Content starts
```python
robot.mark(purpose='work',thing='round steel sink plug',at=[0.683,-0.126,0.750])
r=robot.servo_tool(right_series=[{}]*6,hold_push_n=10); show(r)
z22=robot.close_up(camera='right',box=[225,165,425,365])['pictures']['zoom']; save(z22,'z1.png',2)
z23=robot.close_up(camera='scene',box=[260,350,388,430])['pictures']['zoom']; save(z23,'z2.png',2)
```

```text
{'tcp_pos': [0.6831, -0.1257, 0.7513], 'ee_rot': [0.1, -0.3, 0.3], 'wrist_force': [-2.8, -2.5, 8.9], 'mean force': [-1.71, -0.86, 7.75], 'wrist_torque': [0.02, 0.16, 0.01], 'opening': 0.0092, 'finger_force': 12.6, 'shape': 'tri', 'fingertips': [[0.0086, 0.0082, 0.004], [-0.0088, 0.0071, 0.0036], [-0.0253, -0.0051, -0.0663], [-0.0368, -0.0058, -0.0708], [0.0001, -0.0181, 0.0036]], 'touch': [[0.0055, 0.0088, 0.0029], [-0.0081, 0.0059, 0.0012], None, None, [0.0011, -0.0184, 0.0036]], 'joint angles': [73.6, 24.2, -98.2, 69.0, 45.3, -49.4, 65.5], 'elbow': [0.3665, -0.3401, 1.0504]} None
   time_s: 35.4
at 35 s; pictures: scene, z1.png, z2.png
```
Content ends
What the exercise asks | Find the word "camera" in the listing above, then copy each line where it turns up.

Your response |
z22=robot.close_up(camera='right',box=[225,165,425,365])['pictures']['zoom']; save(z22,'z1.png',2)
z23=robot.close_up(camera='scene',box=[260,350,388,430])['pictures']['zoom']; save(z23,'z2.png',2)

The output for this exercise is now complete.